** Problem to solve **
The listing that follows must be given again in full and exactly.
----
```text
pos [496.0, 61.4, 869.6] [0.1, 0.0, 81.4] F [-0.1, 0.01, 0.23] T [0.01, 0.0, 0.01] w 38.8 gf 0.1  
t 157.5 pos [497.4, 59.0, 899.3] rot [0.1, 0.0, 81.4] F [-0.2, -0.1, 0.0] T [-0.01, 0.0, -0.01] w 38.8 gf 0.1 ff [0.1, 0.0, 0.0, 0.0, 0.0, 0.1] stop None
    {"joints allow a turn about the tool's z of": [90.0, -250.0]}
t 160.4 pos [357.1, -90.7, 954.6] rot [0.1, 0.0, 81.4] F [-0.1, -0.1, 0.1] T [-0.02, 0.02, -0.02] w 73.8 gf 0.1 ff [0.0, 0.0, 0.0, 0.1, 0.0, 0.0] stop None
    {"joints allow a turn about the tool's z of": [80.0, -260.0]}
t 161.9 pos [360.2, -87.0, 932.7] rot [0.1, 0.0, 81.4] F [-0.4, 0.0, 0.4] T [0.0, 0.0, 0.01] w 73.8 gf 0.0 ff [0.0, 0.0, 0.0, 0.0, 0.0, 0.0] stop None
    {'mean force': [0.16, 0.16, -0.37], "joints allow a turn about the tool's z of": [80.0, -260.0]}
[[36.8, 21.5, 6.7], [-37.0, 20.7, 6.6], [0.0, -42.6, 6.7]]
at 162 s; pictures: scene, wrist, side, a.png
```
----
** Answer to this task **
```text
pos [496.0, 61.4, 869.6] [0.1, 0.0, 81.4] F [-0.1, 0.01, 0.23] T [0.01, 0.0, 0.01] w 38.8 gf 0.1  
t 157.5 pos [497.4, 59.0, 899.3] rot [0.1, 0.0, 81.4] F [-0.2, -0.1, 0.0] T [-0.01, 0.0, -0.01] w 38.8 gf 0.1 ff [0.1, 0.0, 0.0, 0.0, 0.0, 0.1] stop None
    {"joints allow a turn about the tool's z of": [90.0, -250.0]}
t 160.4 pos [357.1, -90.7, 954.6] rot [0.1, 0.0, 81.4] F [-0.1, -0.1, 0.1] T [-0.02, 0.02, -0.02] w 73.8 gf 0.1 ff [0.0, 0.0, 0.0, 0.1, 0.0, 0.0] stop None
    {"joints allow a turn about the tool's z of": [80.0, -260.0]}
t 161.9 pos [360.2, -87.0, 932.7] rot [0.1, 0.0, 81.4] F [-0.4, 0.0, 0.4] T [0.0, 0.0, 0.01] w 73.8 gf 0.0 ff [0.0, 0.0, 0.0, 0.0, 0.0, 0.0] stop None
    {'mean force': [0.16, 0.16, -0.37], "joints allow a turn about the tool's z of": [80.0, -260.0]}
[[36.8, 21.5, 6.7], [-37.0, 20.7, 6.6], [0.0, -42.6, 6.7]]
at 162 s; pictures: scene, wrist, side, a.png
```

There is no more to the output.